For Muslim and Arab communities, the question of where-to-next looms. As organizations such as CAIR have made clear, local chapters have gone above and beyond to work with local, state and federal enforcement agencies, but they have only been met with a continued demonization and slaps-in-the-face such as domestic surveillance programs. The answer is not, of course, foregoing a push for community-based interventions and attacking the root questions surrounding vague terms such as “radicalization.” But looking back to the last 20 years of the punitive state, one of the bright spots has been the fact that young people came together in local, regional and state alliances throughout the country– not only to oppose incarceration policies but to demand new, viable opportunities and programs for all communities. Groups such as Youth Justice Coalition in Los Angeles, Fathers and Families of San Joaquin in the Central Valley, or the DC-based Justice for DC Youth looked for allies across lines of difference and worked to develop holistic platforms that the symptoms of the problem – but also sought to resolve wider systemic questions, such as health disparities, educational opportunities, and job access.

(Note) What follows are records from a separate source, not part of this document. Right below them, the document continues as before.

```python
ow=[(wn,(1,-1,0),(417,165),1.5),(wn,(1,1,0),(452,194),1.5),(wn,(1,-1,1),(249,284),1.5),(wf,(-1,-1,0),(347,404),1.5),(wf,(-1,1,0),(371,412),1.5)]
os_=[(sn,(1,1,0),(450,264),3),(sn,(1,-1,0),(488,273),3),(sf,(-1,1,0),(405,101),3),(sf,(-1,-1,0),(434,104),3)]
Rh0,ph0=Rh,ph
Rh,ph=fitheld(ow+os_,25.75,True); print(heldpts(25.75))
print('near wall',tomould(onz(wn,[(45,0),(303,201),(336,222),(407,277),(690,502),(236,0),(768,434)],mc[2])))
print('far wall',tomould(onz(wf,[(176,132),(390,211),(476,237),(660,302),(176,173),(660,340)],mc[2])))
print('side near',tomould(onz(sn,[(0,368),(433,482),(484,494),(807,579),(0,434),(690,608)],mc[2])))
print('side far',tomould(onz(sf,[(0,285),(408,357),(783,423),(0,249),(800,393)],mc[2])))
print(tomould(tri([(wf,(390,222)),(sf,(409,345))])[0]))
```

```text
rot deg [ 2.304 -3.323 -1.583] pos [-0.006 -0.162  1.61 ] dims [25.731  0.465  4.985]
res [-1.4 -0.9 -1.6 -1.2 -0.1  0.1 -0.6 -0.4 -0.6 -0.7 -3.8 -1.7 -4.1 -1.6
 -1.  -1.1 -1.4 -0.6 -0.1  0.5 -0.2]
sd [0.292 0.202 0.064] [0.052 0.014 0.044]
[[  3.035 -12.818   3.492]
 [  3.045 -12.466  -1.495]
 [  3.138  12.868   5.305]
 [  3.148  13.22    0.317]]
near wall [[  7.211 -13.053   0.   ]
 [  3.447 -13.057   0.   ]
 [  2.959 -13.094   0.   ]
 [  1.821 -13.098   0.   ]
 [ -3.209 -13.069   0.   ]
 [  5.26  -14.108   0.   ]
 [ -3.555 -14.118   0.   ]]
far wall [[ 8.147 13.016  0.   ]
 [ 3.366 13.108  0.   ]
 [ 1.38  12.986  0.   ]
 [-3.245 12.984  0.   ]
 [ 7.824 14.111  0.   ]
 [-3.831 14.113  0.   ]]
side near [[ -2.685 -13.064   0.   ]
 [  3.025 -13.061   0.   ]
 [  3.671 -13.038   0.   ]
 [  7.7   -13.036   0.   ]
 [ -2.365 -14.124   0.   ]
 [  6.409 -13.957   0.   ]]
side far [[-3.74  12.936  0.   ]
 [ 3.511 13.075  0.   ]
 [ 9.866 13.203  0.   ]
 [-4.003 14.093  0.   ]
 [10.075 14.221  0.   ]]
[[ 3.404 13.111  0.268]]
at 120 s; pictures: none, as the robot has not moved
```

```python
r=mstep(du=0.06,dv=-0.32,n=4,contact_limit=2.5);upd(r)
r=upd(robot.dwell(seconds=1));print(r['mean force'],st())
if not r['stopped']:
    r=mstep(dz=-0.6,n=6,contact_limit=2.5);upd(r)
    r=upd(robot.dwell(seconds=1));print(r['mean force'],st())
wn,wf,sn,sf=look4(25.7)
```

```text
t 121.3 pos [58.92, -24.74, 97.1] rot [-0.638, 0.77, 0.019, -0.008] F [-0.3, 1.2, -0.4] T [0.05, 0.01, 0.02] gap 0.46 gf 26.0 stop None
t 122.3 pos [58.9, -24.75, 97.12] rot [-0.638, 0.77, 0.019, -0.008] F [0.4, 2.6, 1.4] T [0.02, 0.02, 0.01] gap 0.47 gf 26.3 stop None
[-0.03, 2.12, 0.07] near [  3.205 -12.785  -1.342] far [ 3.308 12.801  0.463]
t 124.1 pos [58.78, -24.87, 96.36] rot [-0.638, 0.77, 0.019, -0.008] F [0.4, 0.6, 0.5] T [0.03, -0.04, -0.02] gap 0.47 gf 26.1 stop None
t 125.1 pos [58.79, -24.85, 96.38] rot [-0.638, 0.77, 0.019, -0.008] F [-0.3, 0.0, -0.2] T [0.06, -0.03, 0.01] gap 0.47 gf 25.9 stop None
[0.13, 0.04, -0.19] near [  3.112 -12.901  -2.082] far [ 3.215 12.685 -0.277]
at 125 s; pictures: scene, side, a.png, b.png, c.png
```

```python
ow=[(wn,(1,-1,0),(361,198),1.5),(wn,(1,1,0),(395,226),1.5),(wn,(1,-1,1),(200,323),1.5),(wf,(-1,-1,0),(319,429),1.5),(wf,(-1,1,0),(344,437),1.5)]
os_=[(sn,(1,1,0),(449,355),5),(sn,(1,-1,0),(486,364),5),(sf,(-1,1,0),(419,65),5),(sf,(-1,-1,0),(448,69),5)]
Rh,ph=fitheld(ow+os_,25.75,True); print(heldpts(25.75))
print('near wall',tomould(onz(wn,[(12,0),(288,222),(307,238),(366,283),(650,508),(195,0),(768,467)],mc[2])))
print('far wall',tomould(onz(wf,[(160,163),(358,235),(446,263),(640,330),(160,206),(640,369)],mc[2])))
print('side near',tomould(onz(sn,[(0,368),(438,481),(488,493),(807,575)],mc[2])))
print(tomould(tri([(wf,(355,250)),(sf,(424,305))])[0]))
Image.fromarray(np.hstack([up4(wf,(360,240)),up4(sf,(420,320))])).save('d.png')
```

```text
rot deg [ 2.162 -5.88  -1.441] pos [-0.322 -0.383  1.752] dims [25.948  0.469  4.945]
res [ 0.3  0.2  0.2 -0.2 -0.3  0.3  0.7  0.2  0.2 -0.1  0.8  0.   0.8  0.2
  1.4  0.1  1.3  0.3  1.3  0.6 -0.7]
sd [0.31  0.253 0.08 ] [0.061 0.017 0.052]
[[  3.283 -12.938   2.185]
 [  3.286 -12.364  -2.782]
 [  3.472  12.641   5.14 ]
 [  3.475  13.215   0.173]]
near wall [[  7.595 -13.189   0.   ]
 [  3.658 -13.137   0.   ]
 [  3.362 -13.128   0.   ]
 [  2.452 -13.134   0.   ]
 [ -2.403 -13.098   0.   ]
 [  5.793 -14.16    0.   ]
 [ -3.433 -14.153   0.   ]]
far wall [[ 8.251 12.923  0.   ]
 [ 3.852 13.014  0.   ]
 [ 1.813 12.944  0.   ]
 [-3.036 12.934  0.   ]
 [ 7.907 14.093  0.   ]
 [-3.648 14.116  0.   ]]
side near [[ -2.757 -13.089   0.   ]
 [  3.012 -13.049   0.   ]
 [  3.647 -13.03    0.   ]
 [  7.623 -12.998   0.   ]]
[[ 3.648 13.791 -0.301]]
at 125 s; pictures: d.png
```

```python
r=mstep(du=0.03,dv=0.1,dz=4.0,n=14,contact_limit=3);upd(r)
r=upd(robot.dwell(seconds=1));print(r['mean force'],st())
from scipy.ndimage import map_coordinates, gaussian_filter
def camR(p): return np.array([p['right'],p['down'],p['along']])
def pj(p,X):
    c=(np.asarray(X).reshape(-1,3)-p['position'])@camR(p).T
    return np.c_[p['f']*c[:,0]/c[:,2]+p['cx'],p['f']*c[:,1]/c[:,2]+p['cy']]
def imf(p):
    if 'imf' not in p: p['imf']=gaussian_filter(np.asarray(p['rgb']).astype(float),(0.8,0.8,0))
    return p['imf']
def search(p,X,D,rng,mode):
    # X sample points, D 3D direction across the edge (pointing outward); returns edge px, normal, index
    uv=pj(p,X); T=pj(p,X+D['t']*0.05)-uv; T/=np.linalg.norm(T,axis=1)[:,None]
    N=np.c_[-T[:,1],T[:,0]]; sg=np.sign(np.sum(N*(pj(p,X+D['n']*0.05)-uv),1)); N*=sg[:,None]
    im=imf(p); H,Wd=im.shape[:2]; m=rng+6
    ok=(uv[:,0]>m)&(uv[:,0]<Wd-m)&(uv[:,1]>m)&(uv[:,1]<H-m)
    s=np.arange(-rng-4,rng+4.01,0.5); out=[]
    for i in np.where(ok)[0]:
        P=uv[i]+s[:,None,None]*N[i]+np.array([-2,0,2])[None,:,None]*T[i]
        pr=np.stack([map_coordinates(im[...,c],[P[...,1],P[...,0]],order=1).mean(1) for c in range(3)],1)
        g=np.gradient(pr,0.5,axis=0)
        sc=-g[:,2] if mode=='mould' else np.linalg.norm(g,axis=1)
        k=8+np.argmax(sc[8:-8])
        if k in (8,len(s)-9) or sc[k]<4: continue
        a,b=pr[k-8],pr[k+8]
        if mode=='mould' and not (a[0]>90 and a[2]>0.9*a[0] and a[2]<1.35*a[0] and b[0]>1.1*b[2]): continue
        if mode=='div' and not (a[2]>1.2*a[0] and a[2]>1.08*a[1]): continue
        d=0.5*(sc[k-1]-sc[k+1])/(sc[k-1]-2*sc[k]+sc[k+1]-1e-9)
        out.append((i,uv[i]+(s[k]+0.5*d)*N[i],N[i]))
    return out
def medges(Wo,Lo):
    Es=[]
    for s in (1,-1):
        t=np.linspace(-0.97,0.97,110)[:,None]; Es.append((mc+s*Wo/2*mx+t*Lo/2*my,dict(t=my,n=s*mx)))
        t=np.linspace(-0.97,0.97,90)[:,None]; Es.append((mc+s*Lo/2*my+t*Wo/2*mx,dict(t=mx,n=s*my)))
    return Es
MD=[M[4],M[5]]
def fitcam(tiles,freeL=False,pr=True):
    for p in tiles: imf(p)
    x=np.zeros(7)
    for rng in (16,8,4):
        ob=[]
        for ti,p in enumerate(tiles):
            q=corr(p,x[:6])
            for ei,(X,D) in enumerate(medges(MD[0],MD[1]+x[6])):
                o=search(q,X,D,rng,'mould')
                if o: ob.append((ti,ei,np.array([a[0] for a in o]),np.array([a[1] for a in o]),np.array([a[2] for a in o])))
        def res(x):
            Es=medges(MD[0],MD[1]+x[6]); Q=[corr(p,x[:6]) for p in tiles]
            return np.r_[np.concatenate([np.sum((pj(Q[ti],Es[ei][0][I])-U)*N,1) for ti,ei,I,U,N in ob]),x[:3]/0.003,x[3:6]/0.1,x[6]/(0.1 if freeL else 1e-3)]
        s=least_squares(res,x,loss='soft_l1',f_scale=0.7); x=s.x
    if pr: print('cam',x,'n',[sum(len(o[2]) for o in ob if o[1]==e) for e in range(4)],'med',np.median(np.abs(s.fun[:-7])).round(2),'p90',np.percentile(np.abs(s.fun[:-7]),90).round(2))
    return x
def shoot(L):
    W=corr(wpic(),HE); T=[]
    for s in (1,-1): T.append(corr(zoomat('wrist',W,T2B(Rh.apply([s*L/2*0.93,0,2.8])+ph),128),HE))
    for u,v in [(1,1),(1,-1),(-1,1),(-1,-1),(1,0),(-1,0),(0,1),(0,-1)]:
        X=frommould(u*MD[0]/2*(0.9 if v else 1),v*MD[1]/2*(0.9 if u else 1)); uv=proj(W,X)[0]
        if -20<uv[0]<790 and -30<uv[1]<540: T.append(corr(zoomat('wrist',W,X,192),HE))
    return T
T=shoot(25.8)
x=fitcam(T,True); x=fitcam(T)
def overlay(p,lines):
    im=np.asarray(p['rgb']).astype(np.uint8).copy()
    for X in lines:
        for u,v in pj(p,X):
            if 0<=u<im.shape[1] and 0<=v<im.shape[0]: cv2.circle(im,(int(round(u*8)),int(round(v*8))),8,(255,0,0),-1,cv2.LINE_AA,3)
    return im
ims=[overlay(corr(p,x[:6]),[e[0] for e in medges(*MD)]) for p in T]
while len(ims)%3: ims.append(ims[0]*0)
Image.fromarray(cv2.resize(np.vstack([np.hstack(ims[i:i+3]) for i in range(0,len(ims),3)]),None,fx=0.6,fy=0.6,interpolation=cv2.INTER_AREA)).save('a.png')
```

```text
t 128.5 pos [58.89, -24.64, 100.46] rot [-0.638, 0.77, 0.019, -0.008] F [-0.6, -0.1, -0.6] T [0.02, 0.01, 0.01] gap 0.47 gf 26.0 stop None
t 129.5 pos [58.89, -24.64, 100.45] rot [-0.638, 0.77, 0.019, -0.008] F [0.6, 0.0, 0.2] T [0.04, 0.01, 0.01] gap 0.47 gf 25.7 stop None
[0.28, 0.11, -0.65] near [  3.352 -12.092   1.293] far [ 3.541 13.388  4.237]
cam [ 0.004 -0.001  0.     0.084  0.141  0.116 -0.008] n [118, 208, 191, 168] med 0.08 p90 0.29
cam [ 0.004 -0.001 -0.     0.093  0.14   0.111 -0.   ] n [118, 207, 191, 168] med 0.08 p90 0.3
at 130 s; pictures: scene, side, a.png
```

Many of those alliances still exist or have been transformed, and many of those young people have emerged into community leaders who are already acting as allies for Muslim and Arab communities seeking to end criminalization. The work of Muslim Public Affairs Council (MPAC) through the “I am Change” program to promote civic engagement from school boards to state senate bodies, or the leadership of local organizations in Los Angeles, Chicago and other cities to join interfaith, inter-racial, inter-class alliances for a more equitable city, to call for immigration reform, and to confront other critical issues further points to the potential in such approaches. Islamophobia sells – but changing the terms of the deal, cutting off the punitive political-economy and undermining the market values that make “what is profitable” the only question at hand – means that in another decade, the U.S. won’t be looking for its next bogeyman. Maybe, we’ll be talking about new, real solutions that reshape our history and offer a real future for youth throughout the U.S.